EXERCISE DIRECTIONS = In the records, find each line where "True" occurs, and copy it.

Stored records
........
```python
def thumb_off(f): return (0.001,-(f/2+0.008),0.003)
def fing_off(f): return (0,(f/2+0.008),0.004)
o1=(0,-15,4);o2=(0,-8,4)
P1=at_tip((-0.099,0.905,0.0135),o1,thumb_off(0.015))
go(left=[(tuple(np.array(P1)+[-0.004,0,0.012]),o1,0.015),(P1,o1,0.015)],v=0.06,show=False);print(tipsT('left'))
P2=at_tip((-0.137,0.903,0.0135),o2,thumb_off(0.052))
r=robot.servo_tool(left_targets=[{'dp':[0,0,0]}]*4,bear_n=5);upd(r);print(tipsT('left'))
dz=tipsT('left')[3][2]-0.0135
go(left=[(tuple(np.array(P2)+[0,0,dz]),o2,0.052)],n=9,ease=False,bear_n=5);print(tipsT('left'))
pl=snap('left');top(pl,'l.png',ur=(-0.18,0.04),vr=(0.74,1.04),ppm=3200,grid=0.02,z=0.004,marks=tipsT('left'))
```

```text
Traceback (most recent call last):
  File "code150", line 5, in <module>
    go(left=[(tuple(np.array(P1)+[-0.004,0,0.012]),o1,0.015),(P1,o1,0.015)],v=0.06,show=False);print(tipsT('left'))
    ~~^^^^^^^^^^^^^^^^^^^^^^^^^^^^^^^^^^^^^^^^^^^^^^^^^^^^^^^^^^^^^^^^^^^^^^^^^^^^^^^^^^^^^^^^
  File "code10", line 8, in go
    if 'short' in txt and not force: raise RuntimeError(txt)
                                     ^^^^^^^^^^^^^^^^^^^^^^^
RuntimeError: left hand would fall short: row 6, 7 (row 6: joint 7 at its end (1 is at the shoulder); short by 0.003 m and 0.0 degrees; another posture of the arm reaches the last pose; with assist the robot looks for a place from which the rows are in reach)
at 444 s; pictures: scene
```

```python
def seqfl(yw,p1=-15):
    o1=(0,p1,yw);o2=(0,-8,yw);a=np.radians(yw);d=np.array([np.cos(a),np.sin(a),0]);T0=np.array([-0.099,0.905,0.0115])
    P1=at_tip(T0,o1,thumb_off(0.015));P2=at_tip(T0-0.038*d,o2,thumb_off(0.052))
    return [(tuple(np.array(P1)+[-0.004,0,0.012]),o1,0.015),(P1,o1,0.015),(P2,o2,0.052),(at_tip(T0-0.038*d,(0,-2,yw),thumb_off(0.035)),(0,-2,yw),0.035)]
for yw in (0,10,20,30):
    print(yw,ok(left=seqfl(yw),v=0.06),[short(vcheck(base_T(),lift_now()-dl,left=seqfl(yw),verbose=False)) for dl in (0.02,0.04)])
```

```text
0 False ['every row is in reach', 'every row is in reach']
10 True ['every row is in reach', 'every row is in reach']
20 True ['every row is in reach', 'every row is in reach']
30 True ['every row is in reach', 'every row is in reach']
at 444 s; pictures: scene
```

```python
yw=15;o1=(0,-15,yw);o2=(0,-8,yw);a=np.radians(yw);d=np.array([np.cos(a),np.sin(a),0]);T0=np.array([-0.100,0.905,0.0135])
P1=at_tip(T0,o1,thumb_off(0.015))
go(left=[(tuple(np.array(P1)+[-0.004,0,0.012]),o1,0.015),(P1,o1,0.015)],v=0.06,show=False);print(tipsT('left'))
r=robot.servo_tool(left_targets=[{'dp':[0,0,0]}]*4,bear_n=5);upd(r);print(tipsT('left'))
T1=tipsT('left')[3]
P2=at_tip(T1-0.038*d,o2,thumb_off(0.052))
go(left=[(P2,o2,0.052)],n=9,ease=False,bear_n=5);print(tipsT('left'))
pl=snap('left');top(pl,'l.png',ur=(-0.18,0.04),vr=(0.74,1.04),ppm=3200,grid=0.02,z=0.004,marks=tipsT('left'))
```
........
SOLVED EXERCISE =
10 True ['every row is in reach', 'every row is in reach']
20 True ['every row is in reach', 'every row is in reach']
30 True ['every row is in reach', 'every row is in reach']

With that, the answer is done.